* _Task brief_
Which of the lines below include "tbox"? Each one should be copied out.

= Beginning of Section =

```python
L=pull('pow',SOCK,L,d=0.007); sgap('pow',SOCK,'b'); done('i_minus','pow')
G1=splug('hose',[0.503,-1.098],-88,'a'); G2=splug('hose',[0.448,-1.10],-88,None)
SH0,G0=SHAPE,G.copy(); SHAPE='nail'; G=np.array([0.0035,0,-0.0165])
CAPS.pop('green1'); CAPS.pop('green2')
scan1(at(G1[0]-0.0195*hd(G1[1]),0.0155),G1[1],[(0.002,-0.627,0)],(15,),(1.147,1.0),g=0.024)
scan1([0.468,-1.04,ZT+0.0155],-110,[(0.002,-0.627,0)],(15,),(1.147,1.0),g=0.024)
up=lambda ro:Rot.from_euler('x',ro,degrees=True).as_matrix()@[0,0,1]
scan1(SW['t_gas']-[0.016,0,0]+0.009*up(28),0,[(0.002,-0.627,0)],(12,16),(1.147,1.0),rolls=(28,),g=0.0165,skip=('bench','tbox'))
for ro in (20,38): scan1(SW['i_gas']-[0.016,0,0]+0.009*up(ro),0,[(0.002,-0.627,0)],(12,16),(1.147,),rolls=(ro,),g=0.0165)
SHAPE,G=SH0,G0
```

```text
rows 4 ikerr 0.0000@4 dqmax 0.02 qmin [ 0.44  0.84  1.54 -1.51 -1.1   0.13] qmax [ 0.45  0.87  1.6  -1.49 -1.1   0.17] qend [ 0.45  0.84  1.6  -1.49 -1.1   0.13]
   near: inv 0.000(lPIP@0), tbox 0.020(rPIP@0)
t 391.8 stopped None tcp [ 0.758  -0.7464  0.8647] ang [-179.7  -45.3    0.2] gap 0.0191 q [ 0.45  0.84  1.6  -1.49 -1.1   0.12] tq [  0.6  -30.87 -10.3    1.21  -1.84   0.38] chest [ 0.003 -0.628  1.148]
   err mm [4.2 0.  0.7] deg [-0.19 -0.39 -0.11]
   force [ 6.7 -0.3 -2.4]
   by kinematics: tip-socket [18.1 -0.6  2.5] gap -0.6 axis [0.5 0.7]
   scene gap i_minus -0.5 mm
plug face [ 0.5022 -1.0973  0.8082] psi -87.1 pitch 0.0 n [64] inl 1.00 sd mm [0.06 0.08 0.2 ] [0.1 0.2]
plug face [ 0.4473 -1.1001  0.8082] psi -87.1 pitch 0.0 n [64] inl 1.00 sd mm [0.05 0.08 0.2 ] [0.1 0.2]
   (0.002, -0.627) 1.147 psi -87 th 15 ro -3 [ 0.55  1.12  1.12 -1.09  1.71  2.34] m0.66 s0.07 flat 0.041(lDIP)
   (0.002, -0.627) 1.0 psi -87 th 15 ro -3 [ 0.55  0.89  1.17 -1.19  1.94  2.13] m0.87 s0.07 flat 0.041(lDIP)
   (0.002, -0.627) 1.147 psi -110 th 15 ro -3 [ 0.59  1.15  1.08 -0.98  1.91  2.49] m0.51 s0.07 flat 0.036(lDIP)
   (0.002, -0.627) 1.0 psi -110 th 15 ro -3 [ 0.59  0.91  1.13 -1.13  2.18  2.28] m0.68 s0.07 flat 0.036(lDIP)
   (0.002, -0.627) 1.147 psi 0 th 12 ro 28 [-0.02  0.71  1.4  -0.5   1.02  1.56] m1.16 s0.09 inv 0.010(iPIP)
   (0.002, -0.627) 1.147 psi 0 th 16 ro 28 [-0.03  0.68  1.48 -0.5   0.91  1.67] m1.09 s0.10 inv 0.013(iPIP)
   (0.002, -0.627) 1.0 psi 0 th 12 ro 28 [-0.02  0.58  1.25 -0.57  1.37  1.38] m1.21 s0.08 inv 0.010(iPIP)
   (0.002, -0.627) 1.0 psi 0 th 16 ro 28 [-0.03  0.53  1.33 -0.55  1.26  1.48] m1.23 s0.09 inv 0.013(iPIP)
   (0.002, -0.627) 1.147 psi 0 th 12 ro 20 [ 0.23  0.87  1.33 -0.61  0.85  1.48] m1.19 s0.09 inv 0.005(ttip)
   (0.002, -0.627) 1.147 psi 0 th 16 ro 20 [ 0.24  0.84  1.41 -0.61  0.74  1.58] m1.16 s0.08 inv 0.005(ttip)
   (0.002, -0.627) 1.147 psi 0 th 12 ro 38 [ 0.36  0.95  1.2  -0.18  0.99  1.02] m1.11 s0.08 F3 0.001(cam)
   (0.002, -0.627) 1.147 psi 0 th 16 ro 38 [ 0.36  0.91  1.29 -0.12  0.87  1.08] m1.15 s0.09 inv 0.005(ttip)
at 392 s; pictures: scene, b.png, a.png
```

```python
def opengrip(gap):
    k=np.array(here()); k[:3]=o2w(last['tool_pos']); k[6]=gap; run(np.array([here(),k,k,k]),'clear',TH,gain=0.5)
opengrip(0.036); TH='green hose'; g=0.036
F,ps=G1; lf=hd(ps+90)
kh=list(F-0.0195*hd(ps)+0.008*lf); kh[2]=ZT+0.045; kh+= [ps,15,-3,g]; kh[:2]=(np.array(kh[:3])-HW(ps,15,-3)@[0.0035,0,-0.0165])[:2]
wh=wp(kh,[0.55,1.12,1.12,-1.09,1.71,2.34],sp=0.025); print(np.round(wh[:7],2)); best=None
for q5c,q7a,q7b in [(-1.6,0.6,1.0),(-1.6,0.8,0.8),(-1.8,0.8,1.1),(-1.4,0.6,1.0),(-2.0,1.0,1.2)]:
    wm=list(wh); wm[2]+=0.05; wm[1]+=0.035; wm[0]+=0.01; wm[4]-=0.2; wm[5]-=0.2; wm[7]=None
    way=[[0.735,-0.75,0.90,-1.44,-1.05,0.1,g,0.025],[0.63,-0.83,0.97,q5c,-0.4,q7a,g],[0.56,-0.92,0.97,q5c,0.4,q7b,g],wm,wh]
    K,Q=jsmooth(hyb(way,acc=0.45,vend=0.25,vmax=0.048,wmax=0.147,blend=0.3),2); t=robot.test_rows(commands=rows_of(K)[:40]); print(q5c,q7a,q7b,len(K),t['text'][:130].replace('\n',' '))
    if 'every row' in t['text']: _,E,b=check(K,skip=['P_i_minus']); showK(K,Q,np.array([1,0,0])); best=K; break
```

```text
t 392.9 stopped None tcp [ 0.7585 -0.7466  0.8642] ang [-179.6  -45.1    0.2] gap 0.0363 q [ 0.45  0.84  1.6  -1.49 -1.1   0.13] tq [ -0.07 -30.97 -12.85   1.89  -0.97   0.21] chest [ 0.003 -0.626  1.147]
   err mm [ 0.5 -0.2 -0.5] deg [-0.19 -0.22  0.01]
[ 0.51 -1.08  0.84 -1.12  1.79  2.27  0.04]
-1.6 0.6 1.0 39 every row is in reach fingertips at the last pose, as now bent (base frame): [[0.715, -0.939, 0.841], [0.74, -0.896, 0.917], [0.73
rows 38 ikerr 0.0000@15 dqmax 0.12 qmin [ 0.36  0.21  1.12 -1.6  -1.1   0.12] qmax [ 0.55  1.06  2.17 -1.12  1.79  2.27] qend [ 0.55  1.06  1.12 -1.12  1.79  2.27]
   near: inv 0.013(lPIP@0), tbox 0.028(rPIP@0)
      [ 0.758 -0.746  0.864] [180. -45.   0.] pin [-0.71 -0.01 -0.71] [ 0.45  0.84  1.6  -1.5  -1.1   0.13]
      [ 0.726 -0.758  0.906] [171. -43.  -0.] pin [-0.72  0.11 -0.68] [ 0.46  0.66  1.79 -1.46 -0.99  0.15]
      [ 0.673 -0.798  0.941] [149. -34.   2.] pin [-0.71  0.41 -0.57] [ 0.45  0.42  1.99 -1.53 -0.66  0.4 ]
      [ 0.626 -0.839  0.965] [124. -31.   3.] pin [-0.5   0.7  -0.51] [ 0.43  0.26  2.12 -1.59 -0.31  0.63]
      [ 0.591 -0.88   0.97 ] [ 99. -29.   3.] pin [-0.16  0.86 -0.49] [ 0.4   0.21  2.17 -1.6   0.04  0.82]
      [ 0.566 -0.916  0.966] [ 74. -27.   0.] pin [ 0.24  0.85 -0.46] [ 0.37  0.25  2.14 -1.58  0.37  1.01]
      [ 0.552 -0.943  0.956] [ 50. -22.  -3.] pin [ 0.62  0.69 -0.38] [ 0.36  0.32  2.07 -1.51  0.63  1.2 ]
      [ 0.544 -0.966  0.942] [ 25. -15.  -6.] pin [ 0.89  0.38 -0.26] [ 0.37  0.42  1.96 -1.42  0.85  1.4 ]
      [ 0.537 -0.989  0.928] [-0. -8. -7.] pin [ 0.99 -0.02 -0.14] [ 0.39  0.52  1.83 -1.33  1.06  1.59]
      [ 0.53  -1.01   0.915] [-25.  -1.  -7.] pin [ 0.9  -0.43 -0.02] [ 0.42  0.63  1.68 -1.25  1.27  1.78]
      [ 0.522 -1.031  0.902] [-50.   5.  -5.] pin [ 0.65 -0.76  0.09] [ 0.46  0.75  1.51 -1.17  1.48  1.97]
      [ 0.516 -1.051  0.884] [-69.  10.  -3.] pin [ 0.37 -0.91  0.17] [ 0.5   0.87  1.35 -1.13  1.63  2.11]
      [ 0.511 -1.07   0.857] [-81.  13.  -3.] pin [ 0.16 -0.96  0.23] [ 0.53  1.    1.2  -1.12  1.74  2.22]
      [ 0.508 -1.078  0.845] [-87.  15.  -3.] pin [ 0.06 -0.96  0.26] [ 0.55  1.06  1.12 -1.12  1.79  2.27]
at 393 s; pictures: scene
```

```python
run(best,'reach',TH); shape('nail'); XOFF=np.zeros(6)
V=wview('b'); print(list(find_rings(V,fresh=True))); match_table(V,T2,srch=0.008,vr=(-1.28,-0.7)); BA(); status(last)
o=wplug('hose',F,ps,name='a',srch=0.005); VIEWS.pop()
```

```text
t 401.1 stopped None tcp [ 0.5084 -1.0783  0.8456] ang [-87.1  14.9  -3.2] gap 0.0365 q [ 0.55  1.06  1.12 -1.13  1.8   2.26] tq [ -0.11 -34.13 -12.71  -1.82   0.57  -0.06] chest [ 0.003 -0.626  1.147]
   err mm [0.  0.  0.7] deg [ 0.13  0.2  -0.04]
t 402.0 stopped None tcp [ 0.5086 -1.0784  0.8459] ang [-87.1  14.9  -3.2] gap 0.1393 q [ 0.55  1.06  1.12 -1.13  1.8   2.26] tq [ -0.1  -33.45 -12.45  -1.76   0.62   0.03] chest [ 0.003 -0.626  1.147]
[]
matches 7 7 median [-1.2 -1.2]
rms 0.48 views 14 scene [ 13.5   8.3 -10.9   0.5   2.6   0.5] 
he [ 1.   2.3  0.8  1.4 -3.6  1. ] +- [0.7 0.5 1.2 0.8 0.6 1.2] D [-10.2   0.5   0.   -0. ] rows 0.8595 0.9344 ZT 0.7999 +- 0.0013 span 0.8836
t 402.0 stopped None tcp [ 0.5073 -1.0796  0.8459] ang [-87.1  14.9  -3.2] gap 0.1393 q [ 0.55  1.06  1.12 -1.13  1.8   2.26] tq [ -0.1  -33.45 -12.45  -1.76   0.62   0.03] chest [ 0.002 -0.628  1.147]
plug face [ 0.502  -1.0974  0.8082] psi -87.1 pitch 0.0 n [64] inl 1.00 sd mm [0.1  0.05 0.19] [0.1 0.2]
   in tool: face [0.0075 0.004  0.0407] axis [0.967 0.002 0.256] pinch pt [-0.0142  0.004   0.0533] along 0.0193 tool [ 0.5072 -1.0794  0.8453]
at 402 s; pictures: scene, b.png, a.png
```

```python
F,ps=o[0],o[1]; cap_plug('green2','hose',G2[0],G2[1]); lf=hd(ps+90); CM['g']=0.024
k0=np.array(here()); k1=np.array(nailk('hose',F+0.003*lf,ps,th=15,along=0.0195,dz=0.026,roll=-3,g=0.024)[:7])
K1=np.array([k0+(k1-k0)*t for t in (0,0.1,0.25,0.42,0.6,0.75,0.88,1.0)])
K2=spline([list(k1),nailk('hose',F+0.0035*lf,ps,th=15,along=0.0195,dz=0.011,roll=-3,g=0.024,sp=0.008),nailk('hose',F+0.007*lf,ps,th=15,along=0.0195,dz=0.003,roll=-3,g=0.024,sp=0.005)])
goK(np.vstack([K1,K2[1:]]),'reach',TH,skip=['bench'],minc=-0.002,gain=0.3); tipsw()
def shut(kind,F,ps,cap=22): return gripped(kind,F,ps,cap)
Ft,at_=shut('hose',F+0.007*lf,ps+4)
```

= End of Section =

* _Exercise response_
scan1(SW['t_gas']-[0.016,0,0]+0.009*up(28),0,[(0.002,-0.627,0)],(12,16),(1.147,1.0),rolls=(28,),g=0.0165,skip=('bench','tbox'))
   near: inv 0.000(lPIP@0), tbox 0.020(rPIP@0)
   near: inv 0.013(lPIP@0), tbox 0.028(rPIP@0)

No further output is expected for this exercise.